Шаг 4. Будьте внимательны при выполнении упражнений
Главная задача ЛФК – укрепить и восстановить организм. Однако при неразумном подходе возможен и обратный эффект. Поэтому крайне важно соблюдать осторожность: в случае усиления боли или дискомфорта необходимо сразу же прекратить упражнение, а лучше – сообщить об этом врачу или тренеру, которые смогут предложить грамотную замену.
Кроме того, при составлении комплекса упражнений при поясничном остеохондрозе обязательно включите разминку и заминку: разминка «разбудит» мышцы, придаст им нужную эластичность и разгонит кровь, а заминка поможет избежать травм, мышечных перегрузок и обострений.
Комплекс упражнений при поясничном остеохондрозе
Физкультура при остеохондрозе пояснично-крестцового отдела позвоночника может включать разные упражнения в зависимости от стадии заболевания и индивидуальных особенностей организма.
Ниже мы разберем несколько универсальных комплексов гимнастики для спины (см. фото), которые вы можете делать самостоятельно в домашних условиях.
Видео пример полного комплекса упражнений при поясничном остеохондрозе
Упражнения от болей в спине при остеохондрозе
Сразу оговоримся, при остром остеохондрозе и сильных резких болях любые физические нагрузки лучше исключить, а возможность применения ЛФК обговорить с лечащим врачом.
Гимнастику необходимо начинать с самых простых упражнений – по восемь повторов.
- Исходное положение – лежа на спине, ноги прямые, пятки прижаты к полу, руки вдоль тела. Поочередно наклоняйте стопы на себя, притягивая носок по направлению к колену. При этом вы должны чувствовать натяжение в мышцах икры. Выполняйте упражнение попеременно для левой и правой стоп: левый носок к себе, правый от себя, смена.
- Исходное положение то же. Медленно сгибайте ногу в колене и подтягивайте к тазу, при этом пятка должна скользить по полу. Выполняйте попеременно для правой и левой ног.
- Исходное положение то же. Поочередно поднимайте прямые ноги вверх до угла 90 градусов по отношению к полу, при этом носок тяните на себя. Если тяжело, руки можно положить под поясницу или разместить в стороны.
- Исходное положение – лежа на спине, поясница прижата к полу, ноги согнуты в коленях, стопы стоят на полу.

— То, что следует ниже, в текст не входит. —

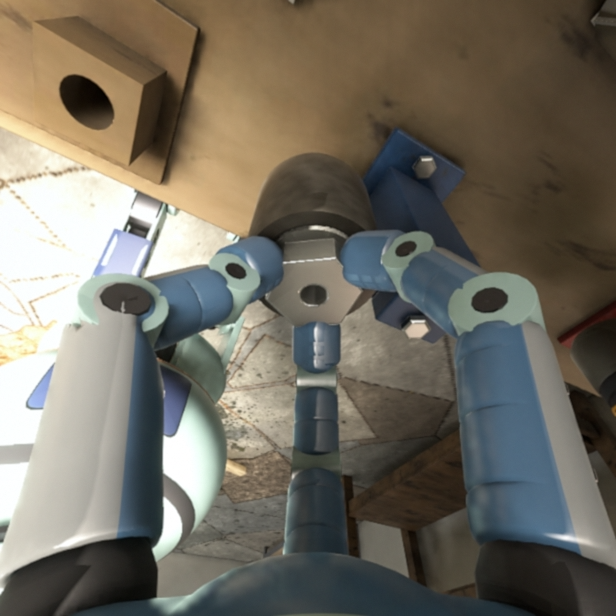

Попеременно подтягивайте согнутую ногу к себе. Если здоровье позволяет, можете усложнить упражнение, касаясь стопой поднятой ноги противоположного колена.

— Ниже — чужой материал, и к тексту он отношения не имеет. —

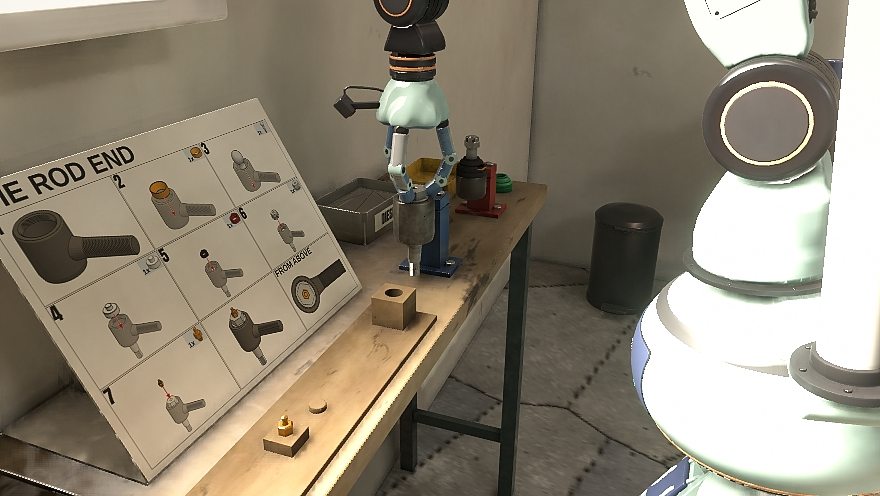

- Исходное положение то же. Плавно наклоняйте обе ноги одновременно в сначала в левую, затем в правую сторону. Таз и стопы должны оставаться на полу.

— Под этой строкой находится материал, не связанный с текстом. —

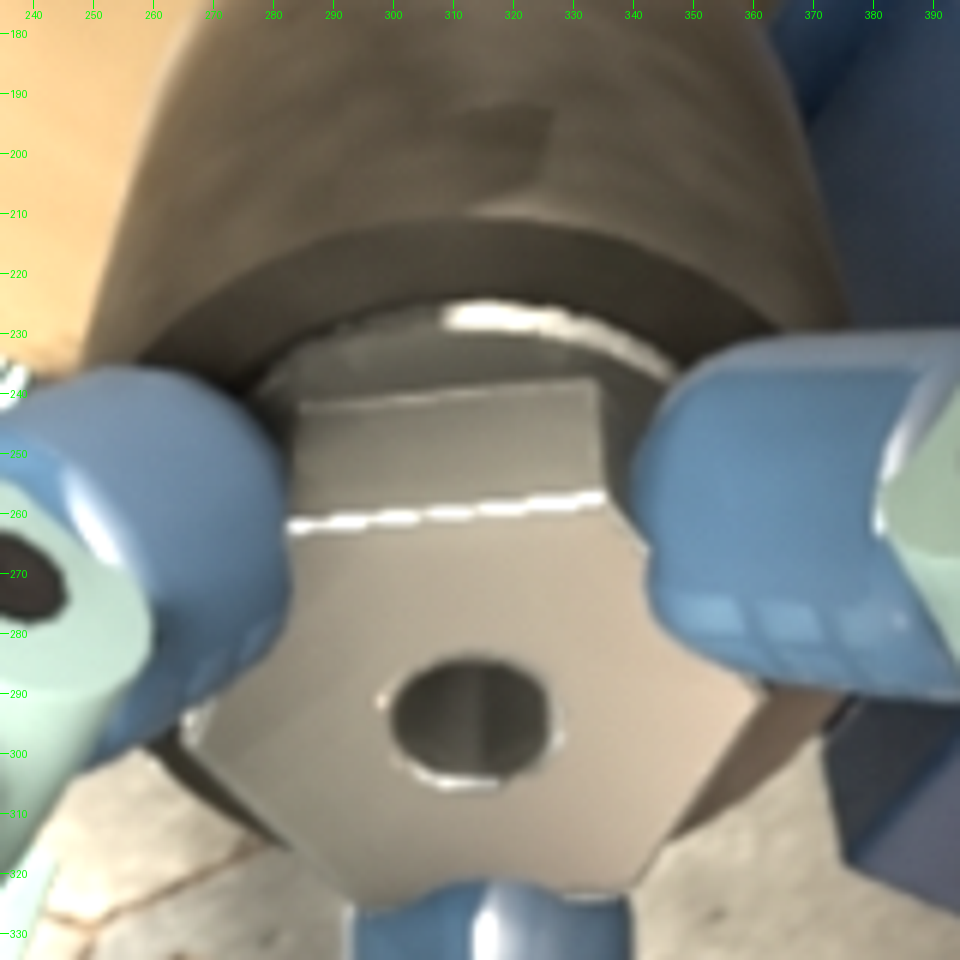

- Исходное положение – лежа на спине, ноги выпрямлены, руки перпендикулярно телу по сторонам. Не отрывая пятки и лопатки от пола, поворачивайте левое бедро вправо, будто хотите закинуть ногу за ногу. То же движение для правого бедра. Упражнение можно усложнить, если при поворотах одну руку оставлять на полу, а вторую плавно вести к первой, описывая в воздухе дугу.
При регулярных занятиях и отсутствии дискомфорта, количество повторов можно увеличить, а комплекс расширить следующими упражнениями.
Упражнения для профилактики поясничного остеохондроза
В качестве разминки можно использовать общий комплекс на все мышцы верхней части тела и спины.
Исходное положение – стоя, ноги на ширине плеч, руки на поясе, спина прямая. Поочередно разогрейте все мышцы – по 8 повторов на каждое упражнение:
- Начните с шеи: выполняйте наклоны и повороты головы влево-право, вперед-назад, вниз-вверх.
- Перейдите на плечи: сначала делайте попеременные движения плечами вверх-вниз (руки опустите вдоль корпуса), потом одновременные вперед-назад (руки верните на пояс).
- Разомните руки: выполняйте вращательные движения кистями, затем увеличьте амплитуду вращения до локтей, далее – до плеч.
- Сцепите пальцы в замок, руки поднимите над головой. На вдохе тянитесь руками, плечами и головой вверх – до натяжения в пояснице. На выдохе опускайте обратно.
- Завершите разминку наклонами: поочередно наклоняйте корпус влево-вправо, вперед-назад, спина прямая, руки на поясе. Затем выполняйте вращательные движения тазом сначала в левую, затем в правую стороны.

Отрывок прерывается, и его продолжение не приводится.